Agile is not a new word to the world of Information Technology. Automation has been said to be one of the key practices to making an Agile project possible. This in many ways may be considered true. I have been going through some good established practices of Agile, where most have been based on some basic level of automation, which helped in making a success of the project. I have penned down some thoughts on what it means to have test automation along with Agile practices.
There are many schools of thought which have gone into the agile way of doing a project and managing the various components that finally lead to the delivery of the project. When we consider Agile and its various derivatives, we come to realize that each Organization has their own way of dealing with the complexities that come with it. There is mention of starting with a session to discuss and elaborate on what the scope of the project is and how it can be broken into smaller pieces which then become the initial requirements. These can then be distributed to the team and made into story cards, attached with t-shirt sizes and put up on the scrum board to be picked up in batches by the team and worked on. In this fashion, a project progresses with the minimal of friction and gets completed within the estimates provided by the t-shirt sizes. Most of the time this might not be entirely true, but this is how some Organizations perceive Agile and practice it; in the process giving negligent time for the automation, as manual tests take up the majority of time to complete.

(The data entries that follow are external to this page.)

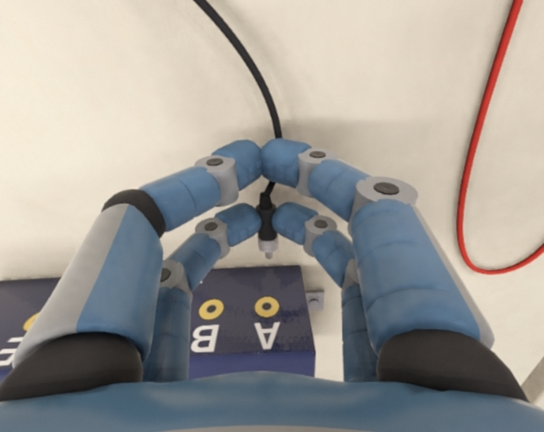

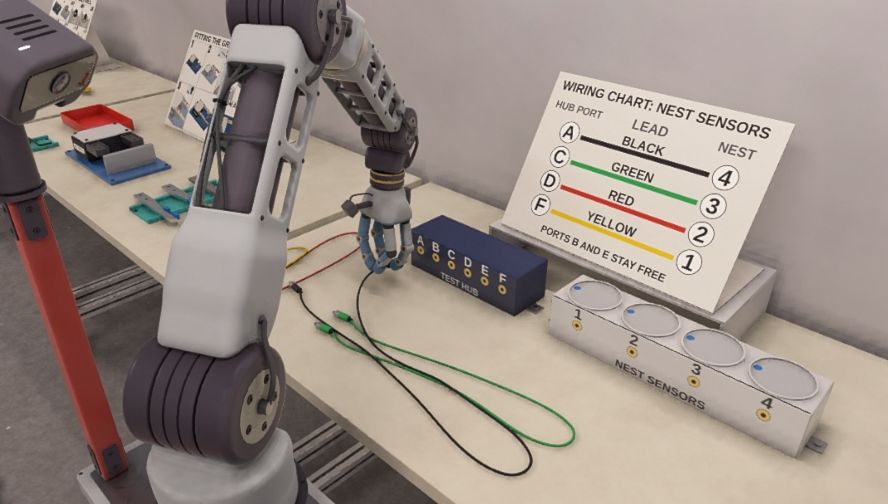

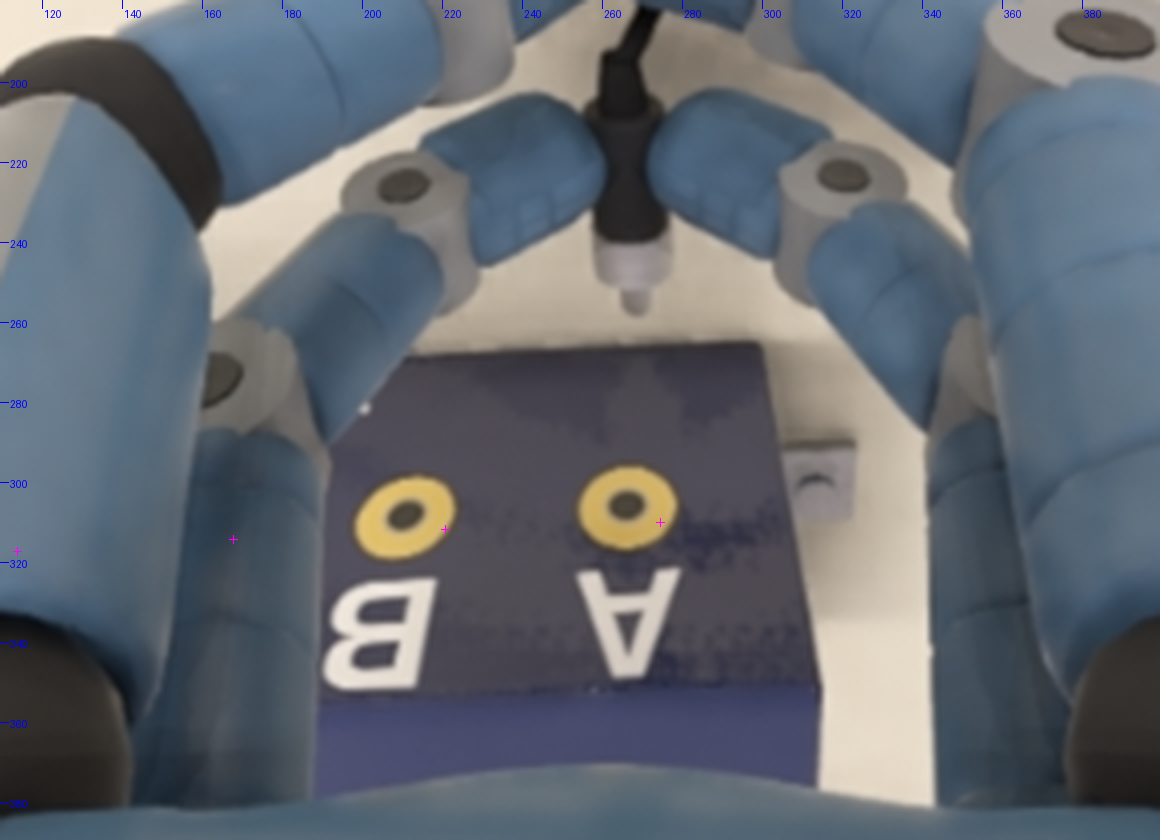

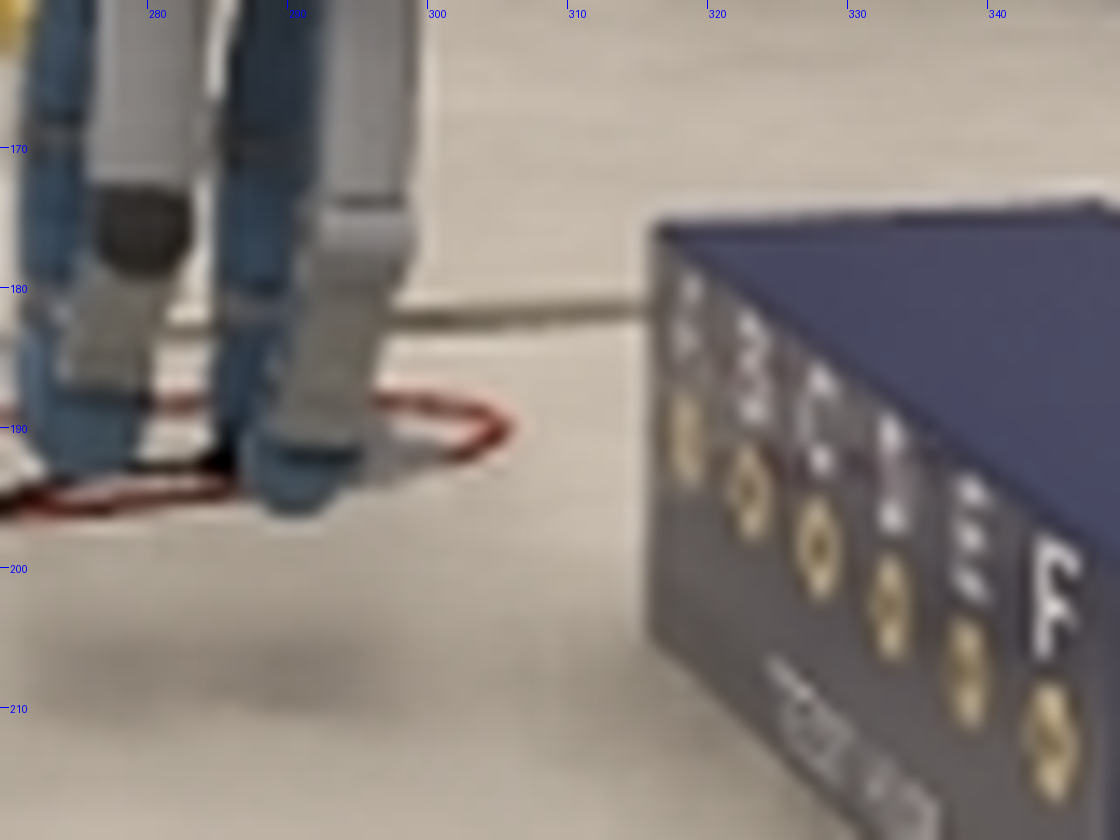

When we talk of automation in Agile, it not only consists of the testing component, but an overall ‘continuous integration’ component. From the check-ins, build, unit tests, defect handling, integration & system tests to the final deployment on the ‘test’ server for doing the User Acceptance Testing (UAT). Agile shops majorly miss out on this flow which should be the first thing to be completed for a Project to perform smoothly through its life-cycle. There are a multitude of tools available for making these tasks simpler and more robust, to name just a few which I have used – Jenkins/AntHill, Maven/MSBuild/make/Ant, SVN/Git, JIRA/FishEye, Crucible, TOSCA/QTP/pCloudy.com/Selenium.
In the path to Agile, we forget that we need to do the planning for automating our complete build-deploy process also and that includes the crucial part for integration & system tests. A thoughtful planning would be to make the initial framework using stubs for the interfaces and when these get built, replace them with the real thing. Often what I see is the perception that automation should be started when a clear and stable build is provided; yes, in a way this might be true, but not for Agile, where you really need to be agile and think on your feet. Start by implementing a strategy, wherein you have stubs ready and a CI platform available to make sure that testing can be done without code. This was the first lesson I was taught, we were to create test cases based on the ‘pseudo-algorithm’ and the interfaces that we have written. The tests need to be developed in a way that all fail initially and as and when the code is delivered they start to pass according to the requirements provided.
If you have done this then you have taken that crucial step towards Agile automation, that will take you a long way in making the project a success for you and your Team.